Zander's head snapped up, his nostrils burning. "Patrol. My patrol."
"So?"
His face went grim. "So I told them to kill any rogues they found on sight. And officially, you're still a rogue."
The sound of paws hitting the ground got louder. They'd be here in less than a minute.
"Hide," Zander ordered.
"Where? This cabin has one room!"
He looked around anxiously, then grabbed my arm. "Can you shadow-walk us both?"
"I don't know! I've never tried!"
The wolves were almost here. I could hear them breathing, smell their joy at finding prey.
"Try," Zander said. "Because if they see you with me, they'll think I've gone soft. They'll challenge my command and kill you anyway."
I reached for my shadow skills, but I was so weak from blood loss and fear that I could barely feel them.

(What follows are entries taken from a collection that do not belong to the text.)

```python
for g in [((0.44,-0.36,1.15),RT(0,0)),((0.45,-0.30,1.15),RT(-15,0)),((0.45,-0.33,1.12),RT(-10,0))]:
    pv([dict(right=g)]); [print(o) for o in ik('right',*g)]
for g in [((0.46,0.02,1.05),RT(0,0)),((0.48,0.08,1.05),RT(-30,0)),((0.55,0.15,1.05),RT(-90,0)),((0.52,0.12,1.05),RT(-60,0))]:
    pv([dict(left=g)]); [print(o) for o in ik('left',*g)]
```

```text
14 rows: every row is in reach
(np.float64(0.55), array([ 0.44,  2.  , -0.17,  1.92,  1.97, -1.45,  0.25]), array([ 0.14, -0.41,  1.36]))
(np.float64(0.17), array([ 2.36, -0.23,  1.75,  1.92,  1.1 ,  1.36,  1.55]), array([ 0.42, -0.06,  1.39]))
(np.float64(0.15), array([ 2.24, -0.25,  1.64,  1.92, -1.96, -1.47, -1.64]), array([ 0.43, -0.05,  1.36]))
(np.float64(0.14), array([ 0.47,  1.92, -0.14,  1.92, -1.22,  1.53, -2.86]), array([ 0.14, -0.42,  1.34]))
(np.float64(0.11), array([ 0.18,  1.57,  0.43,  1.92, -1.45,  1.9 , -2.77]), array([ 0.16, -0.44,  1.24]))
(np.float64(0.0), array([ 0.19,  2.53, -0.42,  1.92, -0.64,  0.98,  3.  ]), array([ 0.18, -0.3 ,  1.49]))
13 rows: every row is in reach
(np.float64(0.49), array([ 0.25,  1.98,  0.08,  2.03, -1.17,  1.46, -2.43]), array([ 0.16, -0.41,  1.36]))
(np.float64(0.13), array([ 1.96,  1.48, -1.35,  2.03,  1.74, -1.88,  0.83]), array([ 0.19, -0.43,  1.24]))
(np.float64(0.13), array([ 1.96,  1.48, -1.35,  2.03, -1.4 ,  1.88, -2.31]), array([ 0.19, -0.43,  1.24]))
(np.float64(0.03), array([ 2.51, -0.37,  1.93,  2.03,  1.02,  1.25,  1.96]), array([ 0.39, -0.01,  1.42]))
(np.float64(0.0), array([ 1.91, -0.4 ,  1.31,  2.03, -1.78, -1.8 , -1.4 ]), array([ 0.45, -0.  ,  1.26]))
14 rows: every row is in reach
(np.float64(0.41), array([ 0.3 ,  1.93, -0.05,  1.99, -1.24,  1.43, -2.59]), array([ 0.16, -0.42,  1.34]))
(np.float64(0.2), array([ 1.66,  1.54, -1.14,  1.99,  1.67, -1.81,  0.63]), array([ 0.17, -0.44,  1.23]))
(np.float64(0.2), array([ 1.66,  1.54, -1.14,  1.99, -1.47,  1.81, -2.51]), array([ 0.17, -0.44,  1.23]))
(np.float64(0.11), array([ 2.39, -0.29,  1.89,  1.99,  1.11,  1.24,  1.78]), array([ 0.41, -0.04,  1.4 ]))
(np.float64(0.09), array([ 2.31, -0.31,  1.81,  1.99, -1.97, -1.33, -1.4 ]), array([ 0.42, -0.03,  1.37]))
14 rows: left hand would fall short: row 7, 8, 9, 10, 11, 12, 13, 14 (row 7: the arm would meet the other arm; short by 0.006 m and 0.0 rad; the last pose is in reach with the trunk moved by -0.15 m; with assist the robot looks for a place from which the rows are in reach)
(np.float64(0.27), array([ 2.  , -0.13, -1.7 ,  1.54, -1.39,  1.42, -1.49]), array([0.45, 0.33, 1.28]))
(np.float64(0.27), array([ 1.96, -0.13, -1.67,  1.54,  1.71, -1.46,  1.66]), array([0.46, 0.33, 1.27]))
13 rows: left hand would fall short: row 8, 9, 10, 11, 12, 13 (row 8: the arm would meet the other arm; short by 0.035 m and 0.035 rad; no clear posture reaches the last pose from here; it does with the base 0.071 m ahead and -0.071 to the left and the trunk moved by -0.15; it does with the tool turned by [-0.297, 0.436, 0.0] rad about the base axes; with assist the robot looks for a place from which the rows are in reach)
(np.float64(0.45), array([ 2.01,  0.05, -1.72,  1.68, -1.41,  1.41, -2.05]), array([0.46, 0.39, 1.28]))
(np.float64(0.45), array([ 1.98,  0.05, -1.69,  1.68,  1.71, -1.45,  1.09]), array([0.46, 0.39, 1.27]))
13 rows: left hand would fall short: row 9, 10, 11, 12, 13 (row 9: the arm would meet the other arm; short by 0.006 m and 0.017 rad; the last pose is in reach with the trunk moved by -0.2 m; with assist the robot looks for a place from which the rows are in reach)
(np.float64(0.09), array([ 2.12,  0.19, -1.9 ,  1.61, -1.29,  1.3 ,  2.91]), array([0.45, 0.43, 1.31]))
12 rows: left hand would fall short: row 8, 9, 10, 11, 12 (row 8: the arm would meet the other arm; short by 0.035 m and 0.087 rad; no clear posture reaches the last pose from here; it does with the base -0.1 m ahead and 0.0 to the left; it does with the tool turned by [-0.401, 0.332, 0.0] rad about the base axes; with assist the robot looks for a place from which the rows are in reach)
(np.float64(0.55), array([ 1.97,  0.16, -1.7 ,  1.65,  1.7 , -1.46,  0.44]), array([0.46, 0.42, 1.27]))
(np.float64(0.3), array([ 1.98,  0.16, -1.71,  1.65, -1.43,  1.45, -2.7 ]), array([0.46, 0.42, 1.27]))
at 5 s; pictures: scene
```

"I can't," I gasped. "I'm too tired."
The first wolf burst through the opening in full shift, teeth bared and ready to kill.
And that's when Zander did something that shocked me to my core.
He stepped in front of me, protecting me with his own body.
"Stand down," he ordered his patrol.
But the lead wolf didn't stop. He leaped straight at Zander's throat, and I realized with fear that this wasn't just a patrol.
This was a coup. And my mate was about to die protecting the rogue he was meant to kill.